Alberto Argibay

Personal information
- Full name: Alberto Argibay Pazos
- Date of birth: 16 January 1965 (age 60)
- Place of birth: Pontevedra, Spain

Managerial career
- Years: Team
- 1992: Alondras
- 1993: Portonovo
- 1993–1994: Endesa As Pontes
- 1997–1998: Braga (assistant)
- 1998: Braga
- 1999–2000: Ourense
- 2001: Farense
- 2002–2003: Alicante
- 2005–2007: Pontevedra
- 2007: Marítimo
- 2021–2022: Lerez (youth)

= Alberto Argibay (football manager) =

Spanish football manager (born 1965)

Alberto Argibay Pazos (born 16 January 1965), known in Spain as Alberto Argibay and in Portugal as Alberto Pazos, is a Spanish former football manager.

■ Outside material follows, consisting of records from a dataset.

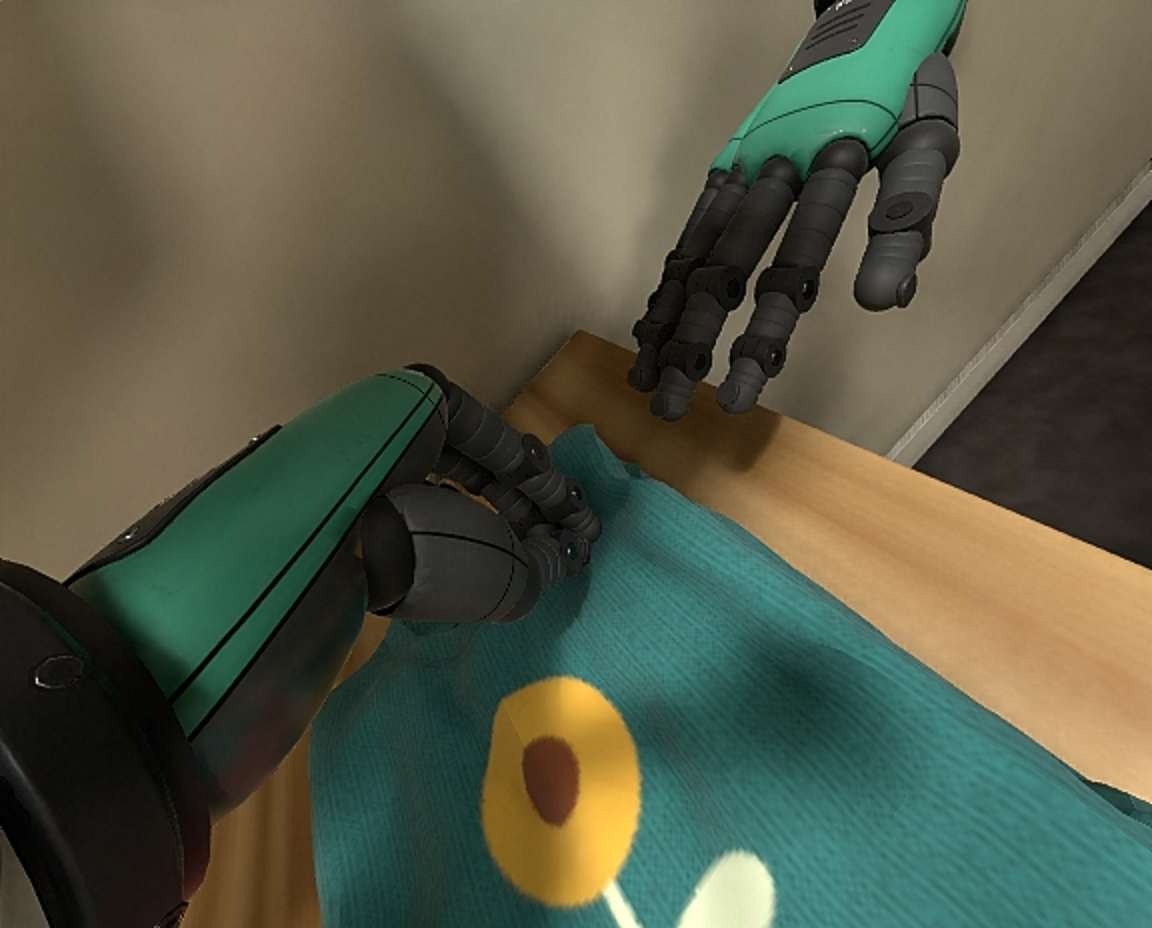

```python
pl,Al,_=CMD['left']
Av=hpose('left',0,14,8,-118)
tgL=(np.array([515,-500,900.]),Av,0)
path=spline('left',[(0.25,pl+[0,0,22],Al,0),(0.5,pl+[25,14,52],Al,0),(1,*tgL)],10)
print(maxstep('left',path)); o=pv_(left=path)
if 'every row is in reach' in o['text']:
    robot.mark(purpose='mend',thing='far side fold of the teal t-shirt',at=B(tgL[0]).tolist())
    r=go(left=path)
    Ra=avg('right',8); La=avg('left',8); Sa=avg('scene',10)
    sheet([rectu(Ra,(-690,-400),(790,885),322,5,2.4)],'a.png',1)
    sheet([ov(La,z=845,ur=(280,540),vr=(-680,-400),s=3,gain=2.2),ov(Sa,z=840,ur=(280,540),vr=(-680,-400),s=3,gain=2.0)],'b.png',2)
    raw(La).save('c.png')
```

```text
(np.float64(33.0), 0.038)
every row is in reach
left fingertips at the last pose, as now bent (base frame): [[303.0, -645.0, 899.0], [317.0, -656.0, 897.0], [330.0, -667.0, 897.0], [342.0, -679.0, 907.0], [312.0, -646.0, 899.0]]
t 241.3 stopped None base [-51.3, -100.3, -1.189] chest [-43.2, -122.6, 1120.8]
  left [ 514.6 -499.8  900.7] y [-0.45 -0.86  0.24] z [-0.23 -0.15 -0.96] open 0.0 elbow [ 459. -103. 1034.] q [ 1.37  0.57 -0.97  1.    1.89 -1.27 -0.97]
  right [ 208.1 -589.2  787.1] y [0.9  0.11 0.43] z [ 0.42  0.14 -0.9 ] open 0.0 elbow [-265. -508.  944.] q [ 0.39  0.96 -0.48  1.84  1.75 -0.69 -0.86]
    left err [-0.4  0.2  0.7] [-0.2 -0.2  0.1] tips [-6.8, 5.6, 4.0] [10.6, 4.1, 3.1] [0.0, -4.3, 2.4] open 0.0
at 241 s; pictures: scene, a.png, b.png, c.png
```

Having managed as high as the Segunda División for Pontevedra in Spain, he led Braga, Farense and C.S. Marítimo in brief spells in Portugal's Primeira Liga. He was Braga's manager as they lost the Taça de Portugal final in 1998.

==Career==
Born in Pontevedra in Galicia, Pazos managed several small clubs in his native region before moving to S.C. Braga of the Portuguese Primeira Liga as an assistant to compatriot Fernando Castro Santos. He succeeded the latter for the second half of the 1997–98 season, losing the Taça de Portugal final 3–1 to FC Porto.

In 2001, Argibay was hired at S.C. Farense. He was fired on 27 November with the team three points above the relegation zone, despite winning his last match 1–0 against S.C. Beira-Mar.

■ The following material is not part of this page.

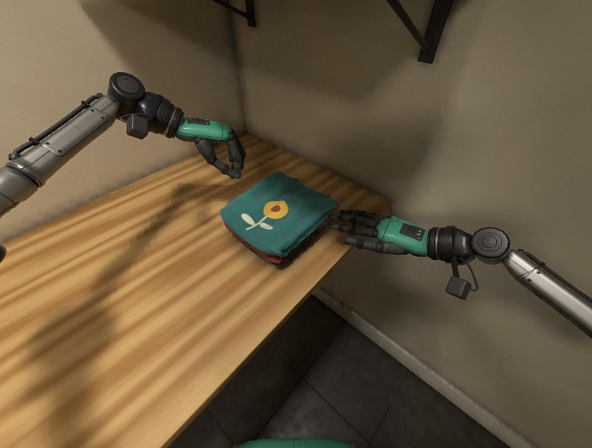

Argibay returned to Spain to manage Alicante CF of the Segunda División B in 2002–03. On 6 November, his team defeated La Liga title holders Valencia CF – managed by his friend Rafael Benítez – on penalties in the Copa del Rey.

In 2004, during a break in his career, Argibay watched a Portuguese second tier game involving C.D. Feirense and recommended their forward Charles for Pontevedra CF. The Brazilian went on to play for over a decade in Spain, including for RC Celta de Vigo.

Argibay was hired by Pontevedra in January 2005, after replacing José Aurelio Gay. In June, despite relegation from the Segunda División, his contract was extended for another year. The team reached the playoffs in 2006, losing to Sevilla Atlético. President Nino Mirón sacked him at 2 a.m. on 22 March 2007, hours after defeating Ontinyent CF to reach the Copa Federación final; his replacement with ten games to go was Javi Gracia, who had only ever managed Villarreal CF's youth team.

On 8 April 2007, Argibay returned to Portugal's top flight on a contract of undisclosed length at 9th-placed C.S. Marítimo. He earned the team two points from the remaining six games of the season.

Argibay founded ICD Consulting, involved in football agency and investment in the game. In June 2015 his company was interested in buying Real Avilés Industrial CF, until the club was unexpectedly relegated to the Tercera División.

==Personal life==
In the 2019 Spanish local elections, Argibay joined En Marea as a consultant on sporting issues.